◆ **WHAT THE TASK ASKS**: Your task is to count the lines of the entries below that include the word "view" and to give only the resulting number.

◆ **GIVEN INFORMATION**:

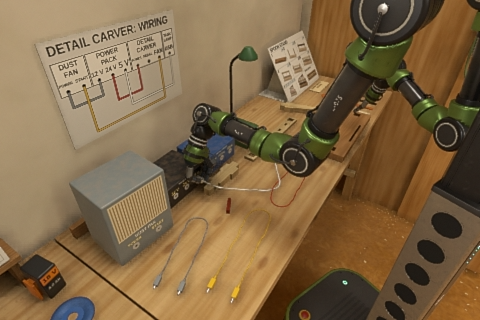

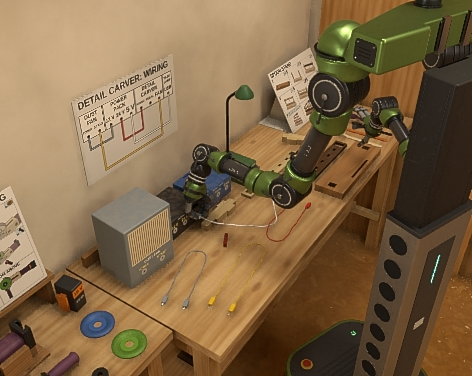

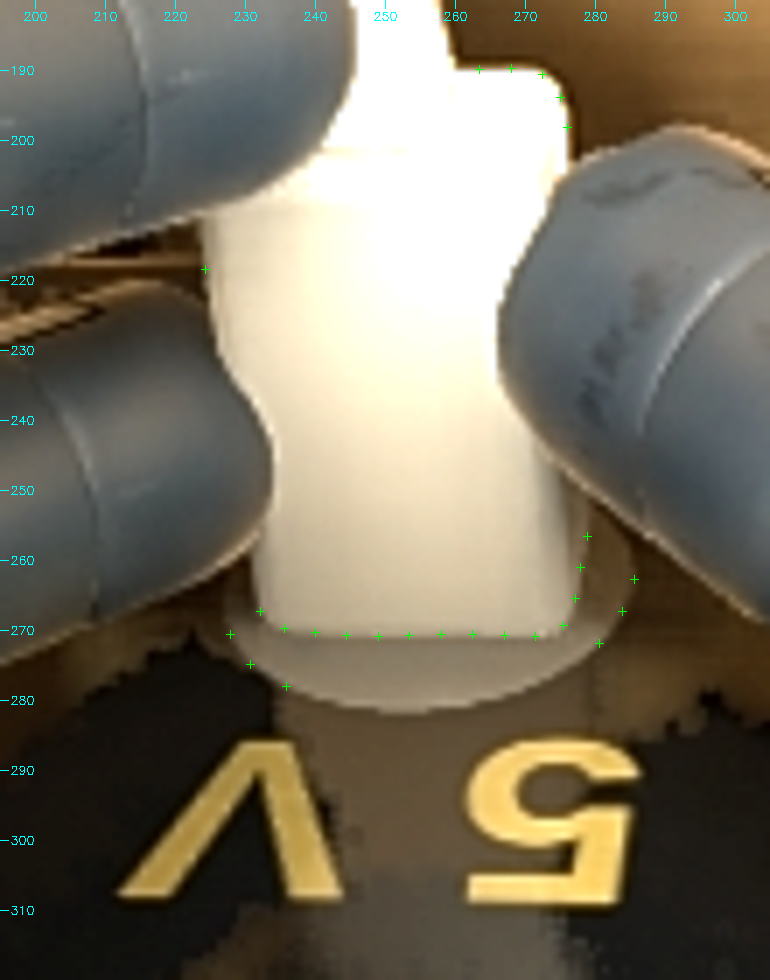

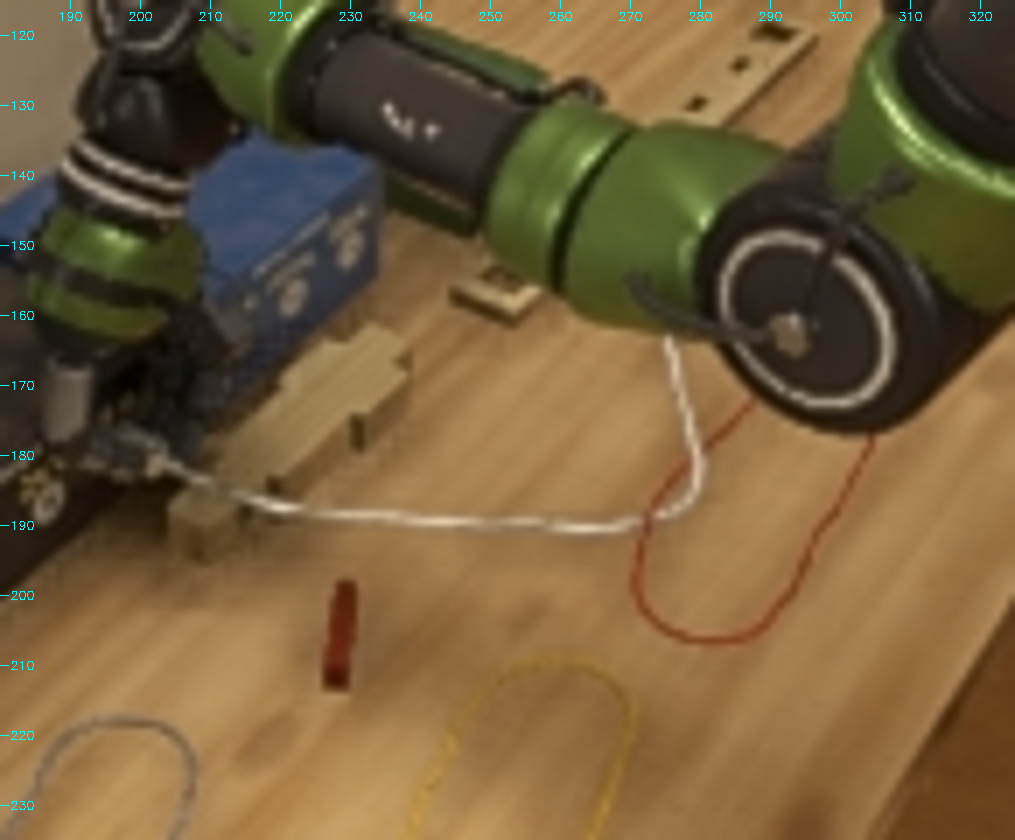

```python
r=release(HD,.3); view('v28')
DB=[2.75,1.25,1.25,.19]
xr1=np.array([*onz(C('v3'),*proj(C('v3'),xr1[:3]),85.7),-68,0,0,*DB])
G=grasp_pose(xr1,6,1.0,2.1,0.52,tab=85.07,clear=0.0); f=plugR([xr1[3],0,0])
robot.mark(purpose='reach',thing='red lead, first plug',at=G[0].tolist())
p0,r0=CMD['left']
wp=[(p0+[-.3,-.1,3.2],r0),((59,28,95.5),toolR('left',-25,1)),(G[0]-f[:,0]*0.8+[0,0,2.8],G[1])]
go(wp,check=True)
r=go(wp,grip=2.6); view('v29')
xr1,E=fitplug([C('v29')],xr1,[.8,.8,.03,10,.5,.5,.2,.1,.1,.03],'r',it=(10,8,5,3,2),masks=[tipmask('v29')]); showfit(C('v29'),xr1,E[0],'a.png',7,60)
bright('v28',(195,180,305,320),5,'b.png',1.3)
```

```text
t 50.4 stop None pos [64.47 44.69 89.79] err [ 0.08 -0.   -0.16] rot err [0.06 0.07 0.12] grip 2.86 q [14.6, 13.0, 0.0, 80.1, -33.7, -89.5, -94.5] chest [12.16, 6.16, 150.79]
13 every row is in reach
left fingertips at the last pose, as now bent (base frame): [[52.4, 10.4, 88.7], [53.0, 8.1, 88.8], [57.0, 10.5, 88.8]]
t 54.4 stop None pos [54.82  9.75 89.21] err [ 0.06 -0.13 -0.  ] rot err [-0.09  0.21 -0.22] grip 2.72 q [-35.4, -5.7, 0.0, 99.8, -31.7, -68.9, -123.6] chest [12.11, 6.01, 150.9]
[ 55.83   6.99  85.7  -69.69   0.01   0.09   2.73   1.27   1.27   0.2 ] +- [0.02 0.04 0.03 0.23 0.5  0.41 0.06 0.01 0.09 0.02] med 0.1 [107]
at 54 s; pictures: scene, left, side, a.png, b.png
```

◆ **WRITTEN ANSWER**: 2